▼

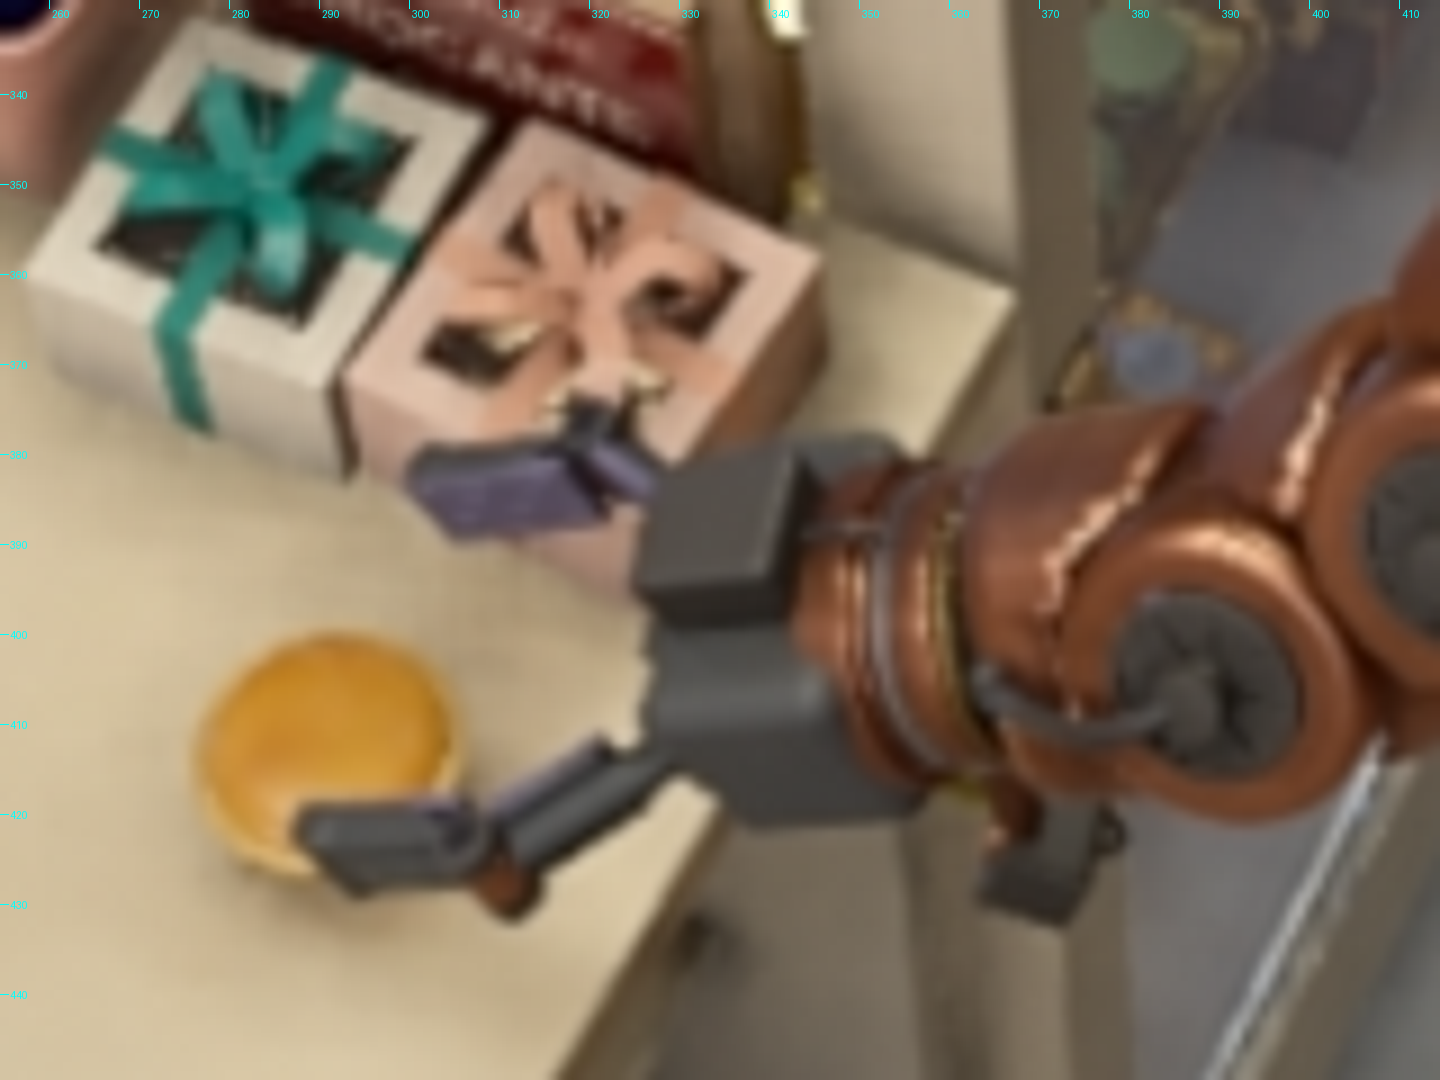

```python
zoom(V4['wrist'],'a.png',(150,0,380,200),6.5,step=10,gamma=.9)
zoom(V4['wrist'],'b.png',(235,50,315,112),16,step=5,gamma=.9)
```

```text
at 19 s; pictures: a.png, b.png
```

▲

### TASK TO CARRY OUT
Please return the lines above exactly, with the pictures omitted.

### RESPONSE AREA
```python
zoom(V4['wrist'],'a.png',(150,0,380,200),6.5,step=10,gamma=.9)
zoom(V4['wrist'],'b.png',(235,50,315,112),16,step=5,gamma=.9)
```

```text
at 19 s; pictures: a.png, b.png
```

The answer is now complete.